Kubernetes is an open source orchestration platform based on the following primitives (see Kubernetes Infrastructure, Pods, and Services):
Pods: group containers
Services: a set of pods supporting a common set of functionality
Volumes: define persistent storage coupled to the lifetime of pods (therefore lasting across container lifetimes, which can be quite brief)
Namespaces: in Kubernetes (as in computing generally) provide mutually-exclusive labeling to partition resources
Kubernetes management (see Kubernetes Cluster Architecture) is performed via a Master controller which supervises the nodes. This consists of:
API server: the primary communication point for provisioning and control requests
Controller manager: implements declarative functionality, in which the state of the cluster is managed against policies; the controller seeks to continually converge the actual state of the cluster with the intended (policy-specified) state; see Imperative and Declarative
Scheduler: manages the supply of computing resources to the stated (policy-drive) demand
The nodes run:
Kubelet for managing nodes and containers
Kube-proxy for services and traffic management
Much other additional functionality is available and under development; the Kubernetes ecosystem as of 2019 is growing rapidly.
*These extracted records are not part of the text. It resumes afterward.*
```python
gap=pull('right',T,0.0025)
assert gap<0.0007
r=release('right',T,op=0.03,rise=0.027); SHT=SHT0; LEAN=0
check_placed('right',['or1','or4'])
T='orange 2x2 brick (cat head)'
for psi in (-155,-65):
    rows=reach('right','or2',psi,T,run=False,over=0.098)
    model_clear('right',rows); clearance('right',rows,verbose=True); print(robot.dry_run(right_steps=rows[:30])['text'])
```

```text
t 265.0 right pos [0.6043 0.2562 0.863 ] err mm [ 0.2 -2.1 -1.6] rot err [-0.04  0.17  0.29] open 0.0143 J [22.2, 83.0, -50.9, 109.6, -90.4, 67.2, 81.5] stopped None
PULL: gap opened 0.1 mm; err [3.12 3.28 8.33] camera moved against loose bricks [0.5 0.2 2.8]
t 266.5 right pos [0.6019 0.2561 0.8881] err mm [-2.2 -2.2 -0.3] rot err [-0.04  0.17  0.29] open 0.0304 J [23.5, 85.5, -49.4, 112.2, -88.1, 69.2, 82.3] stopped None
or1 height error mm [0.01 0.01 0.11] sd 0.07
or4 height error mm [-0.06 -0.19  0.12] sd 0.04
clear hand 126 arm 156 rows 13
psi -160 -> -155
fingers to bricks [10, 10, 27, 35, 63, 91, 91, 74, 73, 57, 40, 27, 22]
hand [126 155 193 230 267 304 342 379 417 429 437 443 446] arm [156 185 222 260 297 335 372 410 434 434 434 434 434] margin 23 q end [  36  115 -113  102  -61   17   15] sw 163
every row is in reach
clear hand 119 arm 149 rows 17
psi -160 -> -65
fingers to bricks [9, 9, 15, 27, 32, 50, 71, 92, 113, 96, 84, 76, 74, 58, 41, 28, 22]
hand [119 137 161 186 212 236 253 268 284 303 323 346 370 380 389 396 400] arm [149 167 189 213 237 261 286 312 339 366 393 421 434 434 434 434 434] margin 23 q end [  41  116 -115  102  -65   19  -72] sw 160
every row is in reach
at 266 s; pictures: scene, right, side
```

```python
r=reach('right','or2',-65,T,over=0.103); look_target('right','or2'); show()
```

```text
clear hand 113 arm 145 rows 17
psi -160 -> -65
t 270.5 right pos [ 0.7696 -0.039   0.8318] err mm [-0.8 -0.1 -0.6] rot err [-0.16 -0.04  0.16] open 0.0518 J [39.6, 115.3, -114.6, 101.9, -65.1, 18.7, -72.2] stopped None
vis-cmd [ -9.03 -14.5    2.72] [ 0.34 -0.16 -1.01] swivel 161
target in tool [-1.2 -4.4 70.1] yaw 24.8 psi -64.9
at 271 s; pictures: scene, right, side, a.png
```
Graphics similar to those presented in Wiki-K8s.
Serverless computing is perhaps the ultimate stage in virtualization because it can completely remove any explicit definition of the compute platform. Instead, code and data is submitted to a serverless service and results are returned some time later, but details of the compute platform that executed the code (e.g., specification, location) may be unknown. In practice, most commercial implementations of serverless computing require some declaration of the compute platform characteristics, even if only in the form of capacity limits. In general, the advantages of serverless systems are low cost, speed of deployment, and scaleability. Disadvantages are typically related to performance, because there is usually no guarantee related to start-up times or the power of the actual compute platform allocated at runtime.
Competency Category “Virtualization” Example Competencies
Install and configure a virtual machine
Configure several virtual machines to communicate with each other
Evidence of Notability
Virtualization was predicted in the earliest theories that led to the development of computers. Turing and Church realized that any general-purpose computer could emulate any other. Virtual systems have existed in some form since at latest 1967 – only 20 years after the first fully functional computers.
Virtualization is discussed extensively in core computer science and engineering texts and is an essential foundation of cloud computing.
The cloud-native community is, at the time of writing, one of the most active communities in computing.
Virtualization is mainly relevant to production computing. It is less relevant to edge devices.